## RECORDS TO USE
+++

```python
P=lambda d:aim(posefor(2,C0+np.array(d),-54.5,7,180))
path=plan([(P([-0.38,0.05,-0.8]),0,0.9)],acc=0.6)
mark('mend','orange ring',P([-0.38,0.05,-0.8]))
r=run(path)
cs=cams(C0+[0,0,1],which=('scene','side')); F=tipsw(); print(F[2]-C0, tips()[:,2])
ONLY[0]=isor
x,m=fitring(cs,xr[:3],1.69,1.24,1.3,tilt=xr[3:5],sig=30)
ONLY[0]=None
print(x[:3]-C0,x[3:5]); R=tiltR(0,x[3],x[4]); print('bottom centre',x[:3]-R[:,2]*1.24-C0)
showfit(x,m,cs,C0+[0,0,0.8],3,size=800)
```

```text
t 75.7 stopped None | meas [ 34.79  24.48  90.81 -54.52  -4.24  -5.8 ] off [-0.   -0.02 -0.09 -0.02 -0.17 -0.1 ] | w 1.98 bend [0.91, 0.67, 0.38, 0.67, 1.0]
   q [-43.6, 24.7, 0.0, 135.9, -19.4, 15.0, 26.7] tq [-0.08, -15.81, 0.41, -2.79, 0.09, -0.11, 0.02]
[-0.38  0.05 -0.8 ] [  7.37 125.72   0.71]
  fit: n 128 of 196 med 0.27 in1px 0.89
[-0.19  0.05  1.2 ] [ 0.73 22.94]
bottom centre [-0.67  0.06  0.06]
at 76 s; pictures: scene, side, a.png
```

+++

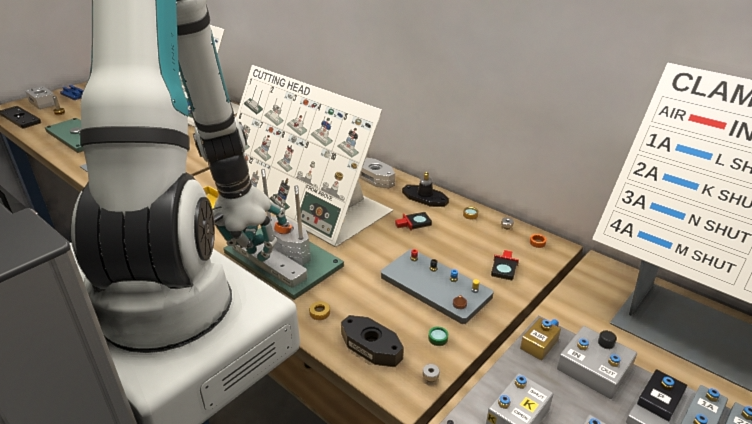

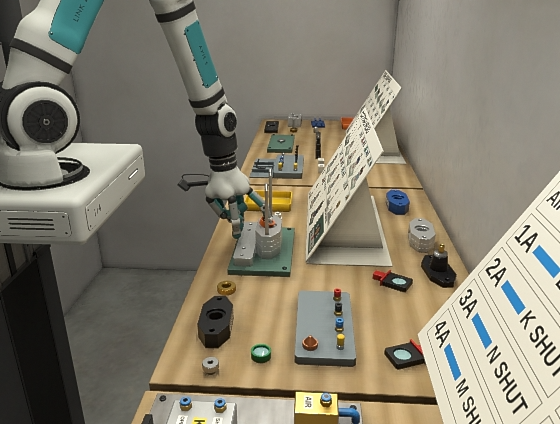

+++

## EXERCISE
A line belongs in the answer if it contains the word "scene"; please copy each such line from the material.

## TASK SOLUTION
cs=cams(C0+[0,0,1],which=('scene','side')); F=tipsw(); print(F[2]-C0, tips()[:,2])
at 76 s; pictures: scene, side, a.png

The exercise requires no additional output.